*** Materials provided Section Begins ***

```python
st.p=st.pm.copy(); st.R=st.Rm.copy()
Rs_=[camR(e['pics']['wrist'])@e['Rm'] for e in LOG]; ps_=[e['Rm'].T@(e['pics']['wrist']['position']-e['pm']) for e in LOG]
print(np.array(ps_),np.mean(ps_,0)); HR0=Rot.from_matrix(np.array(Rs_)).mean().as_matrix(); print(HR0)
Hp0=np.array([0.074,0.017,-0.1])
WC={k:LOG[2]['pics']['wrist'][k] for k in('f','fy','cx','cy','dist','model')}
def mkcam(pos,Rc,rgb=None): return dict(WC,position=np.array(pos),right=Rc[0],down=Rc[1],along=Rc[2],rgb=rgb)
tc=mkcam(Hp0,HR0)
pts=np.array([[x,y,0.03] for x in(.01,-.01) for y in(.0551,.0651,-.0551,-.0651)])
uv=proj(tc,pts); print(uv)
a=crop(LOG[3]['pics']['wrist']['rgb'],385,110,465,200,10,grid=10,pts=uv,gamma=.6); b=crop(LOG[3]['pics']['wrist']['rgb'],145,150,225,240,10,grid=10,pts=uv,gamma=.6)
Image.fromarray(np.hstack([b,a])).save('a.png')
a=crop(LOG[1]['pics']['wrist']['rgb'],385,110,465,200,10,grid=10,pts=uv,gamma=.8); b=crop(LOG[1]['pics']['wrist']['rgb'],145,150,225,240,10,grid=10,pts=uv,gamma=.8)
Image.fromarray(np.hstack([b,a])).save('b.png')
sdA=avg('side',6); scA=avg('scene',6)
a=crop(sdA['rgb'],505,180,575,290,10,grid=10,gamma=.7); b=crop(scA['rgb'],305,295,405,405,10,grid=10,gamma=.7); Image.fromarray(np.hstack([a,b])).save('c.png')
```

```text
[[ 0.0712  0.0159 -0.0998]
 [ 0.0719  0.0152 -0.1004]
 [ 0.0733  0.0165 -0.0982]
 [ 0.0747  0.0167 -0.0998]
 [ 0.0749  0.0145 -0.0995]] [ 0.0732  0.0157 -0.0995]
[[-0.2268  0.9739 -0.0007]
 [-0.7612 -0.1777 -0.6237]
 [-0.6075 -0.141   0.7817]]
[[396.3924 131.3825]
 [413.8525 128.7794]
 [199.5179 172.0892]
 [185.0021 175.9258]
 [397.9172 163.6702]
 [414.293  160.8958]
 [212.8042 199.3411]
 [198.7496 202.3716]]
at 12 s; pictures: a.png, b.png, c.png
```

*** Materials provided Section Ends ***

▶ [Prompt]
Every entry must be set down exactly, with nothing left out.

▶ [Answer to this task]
```python
st.p=st.pm.copy(); st.R=st.Rm.copy()
Rs_=[camR(e['pics']['wrist'])@e['Rm'] for e in LOG]; ps_=[e['Rm'].T@(e['pics']['wrist']['position']-e['pm']) for e in LOG]
print(np.array(ps_),np.mean(ps_,0)); HR0=Rot.from_matrix(np.array(Rs_)).mean().as_matrix(); print(HR0)
Hp0=np.array([0.074,0.017,-0.1])
WC={k:LOG[2]['pics']['wrist'][k] for k in('f','fy','cx','cy','dist','model')}
def mkcam(pos,Rc,rgb=None): return dict(WC,position=np.array(pos),right=Rc[0],down=Rc[1],along=Rc[2],rgb=rgb)
tc=mkcam(Hp0,HR0)
pts=np.array([[x,y,0.03] for x in(.01,-.01) for y in(.0551,.0651,-.0551,-.0651)])
uv=proj(tc,pts); print(uv)
a=crop(LOG[3]['pics']['wrist']['rgb'],385,110,465,200,10,grid=10,pts=uv,gamma=.6); b=crop(LOG[3]['pics']['wrist']['rgb'],145,150,225,240,10,grid=10,pts=uv,gamma=.6)
Image.fromarray(np.hstack([b,a])).save('a.png')
a=crop(LOG[1]['pics']['wrist']['rgb'],385,110,465,200,10,grid=10,pts=uv,gamma=.8); b=crop(LOG[1]['pics']['wrist']['rgb'],145,150,225,240,10,grid=10,pts=uv,gamma=.8)
Image.fromarray(np.hstack([b,a])).save('b.png')
sdA=avg('side',6); scA=avg('scene',6)
a=crop(sdA['rgb'],505,180,575,290,10,grid=10,gamma=.7); b=crop(scA['rgb'],305,295,405,405,10,grid=10,gamma=.7); Image.fromarray(np.hstack([a,b])).save('c.png')
```

```text
[[ 0.0712  0.0159 -0.0998]
 [ 0.0719  0.0152 -0.1004]
 [ 0.0733  0.0165 -0.0982]
 [ 0.0747  0.0167 -0.0998]
 [ 0.0749  0.0145 -0.0995]] [ 0.0732  0.0157 -0.0995]
[[-0.2268  0.9739 -0.0007]
 [-0.7612 -0.1777 -0.6237]
 [-0.6075 -0.141   0.7817]]
[[396.3924 131.3825]
 [413.8525 128.7794]
 [199.5179 172.0892]
 [185.0021 175.9258]
 [397.9172 163.6702]
 [414.293  160.8958]
 [212.8042 199.3411]
 [198.7496 202.3716]]
at 12 s; pictures: a.png, b.png, c.png
```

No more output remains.